This week was very intensive in the cryptocurrency market. It’s perhaps safe to say that it was among the most tumultuous ones we’ve had in the last few months.
Everything started calmly, and during the weekend, the price hit an all-time high value of $42,000. The excitement was short-lived, as immediately after that, bitcoin went in the opposite direction and started to decline. It wasn’t until Monday, however, when things took a turn for the worst.
Bitcoin’s price lost around $12,000 in what seems to be the first major correction in the ongoing bull run. The decline of around 27% came in a few brutal four-hour red candles and led to the liquidations of $2.87 billion worth of both long and short positions, indicating once again how over-leveraged the market is.
From there, the price took uphill and even reached $40,000 again on Thursday. Bears, however, weren’t done as what followed was another handful of red candles that brought the price to its current trading level of about $35,000.
With this said, the entire cryptocurrency market took a hit as the capitalization has dropped below $1 trillion.
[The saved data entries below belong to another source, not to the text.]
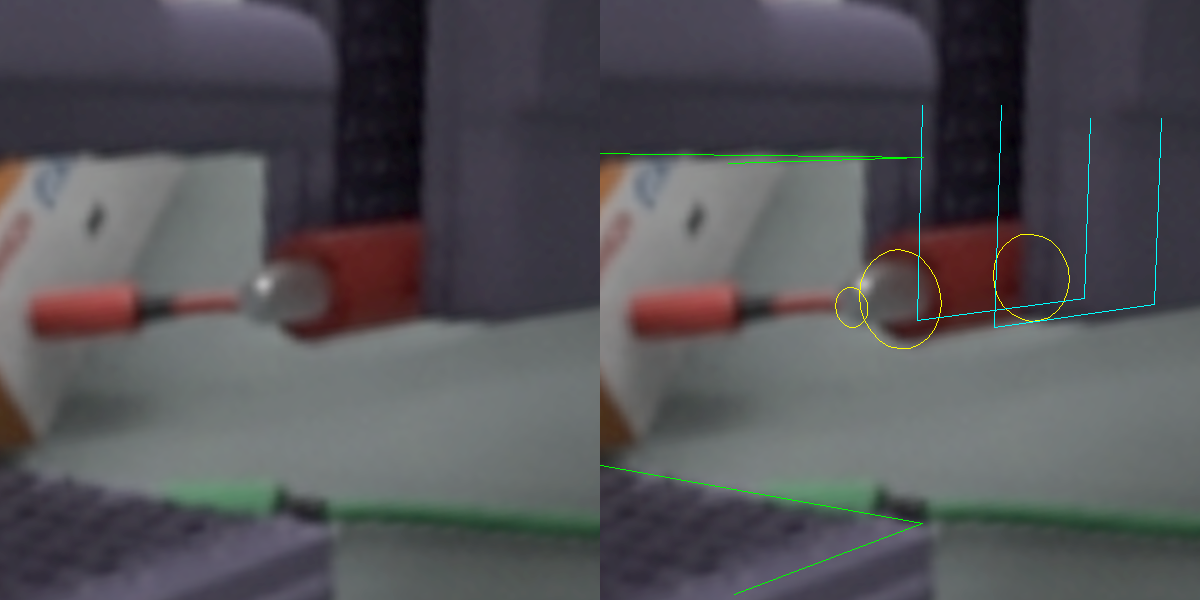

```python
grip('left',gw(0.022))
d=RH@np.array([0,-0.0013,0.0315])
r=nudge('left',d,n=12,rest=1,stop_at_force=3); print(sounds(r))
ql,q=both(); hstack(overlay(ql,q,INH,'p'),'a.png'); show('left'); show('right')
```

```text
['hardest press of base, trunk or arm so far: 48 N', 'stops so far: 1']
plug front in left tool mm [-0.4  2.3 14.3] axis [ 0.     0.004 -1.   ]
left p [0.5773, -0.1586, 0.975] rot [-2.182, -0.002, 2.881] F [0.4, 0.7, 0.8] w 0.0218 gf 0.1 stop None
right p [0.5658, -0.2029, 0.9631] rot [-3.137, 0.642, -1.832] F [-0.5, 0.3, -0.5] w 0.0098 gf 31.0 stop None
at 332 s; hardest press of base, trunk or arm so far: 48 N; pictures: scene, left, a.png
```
Meanwhile, Bitcoin’s dominance is also suffering, as it’s down to 67.7% during this week from its high of around 70.3%. This shows that despite the blood on the streets, altcoins have managed to take the upper hand and claim a larger portion of the market.
Meanwhile, two other projects made headlines over the past few days, mainly thanks to their incredible price performance. Despite this brutal correction, Polkadot’s DOT token is up 40% over the last seven days, while LINK is up 22%. The latter even charted a new all-time high today.
In any case, the week was particularly exciting, and even though this time it was the bears who had the upper hand, it’s very interesting to see how the next few days will shape up. Is this the beginning of a larger correction, or is it just a step back in preparation for an even bigger rally? We have yet to see.
Market Cap: $964B | 24H Vol: 144B | BTC Dominance: 67.7%
BTC: $35,442 (-14.6%) | ETH: $1,141 (-7.5%) | XRP: $0.276 (-12.9%)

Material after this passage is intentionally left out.